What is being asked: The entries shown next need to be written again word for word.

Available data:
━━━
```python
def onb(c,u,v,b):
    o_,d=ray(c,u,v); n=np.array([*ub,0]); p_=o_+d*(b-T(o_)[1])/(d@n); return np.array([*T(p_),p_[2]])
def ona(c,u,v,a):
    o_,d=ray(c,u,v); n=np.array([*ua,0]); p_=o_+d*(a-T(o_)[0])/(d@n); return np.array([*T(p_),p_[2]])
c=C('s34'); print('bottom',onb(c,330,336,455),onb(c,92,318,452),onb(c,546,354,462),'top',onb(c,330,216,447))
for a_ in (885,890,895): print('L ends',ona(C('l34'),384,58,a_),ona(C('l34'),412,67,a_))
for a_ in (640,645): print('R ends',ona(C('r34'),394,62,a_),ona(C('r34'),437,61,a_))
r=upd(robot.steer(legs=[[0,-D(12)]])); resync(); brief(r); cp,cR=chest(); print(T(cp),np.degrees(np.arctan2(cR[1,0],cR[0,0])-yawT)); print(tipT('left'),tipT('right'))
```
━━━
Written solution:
```python
def onb(c,u,v,b):
    o_,d=ray(c,u,v); n=np.array([*ub,0]); p_=o_+d*(b-T(o_)[1])/(d@n); return np.array([*T(p_),p_[2]])
def ona(c,u,v,a):
    o_,d=ray(c,u,v); n=np.array([*ua,0]); p_=o_+d*(a-T(o_)[0])/(d@n); return np.array([*T(p_),p_[2]])
c=C('s34'); print('bottom',onb(c,330,336,455),onb(c,92,318,452),onb(c,546,354,462),'top',onb(c,330,216,447))
for a_ in (885,890,895): print('L ends',ona(C('l34'),384,58,a_),ona(C('l34'),412,67,a_))
for a_ in (640,645): print('R ends',ona(C('r34'),394,62,a_),ona(C('r34'),437,61,a_))
r=upd(robot.steer(legs=[[0,-D(12)]])); resync(); brief(r); cp,cR=chest(); print(T(cp),np.degrees(np.arctan2(cR[1,0],cR[0,0])-yawT)); print(tipT('left'),tipT('right'))
```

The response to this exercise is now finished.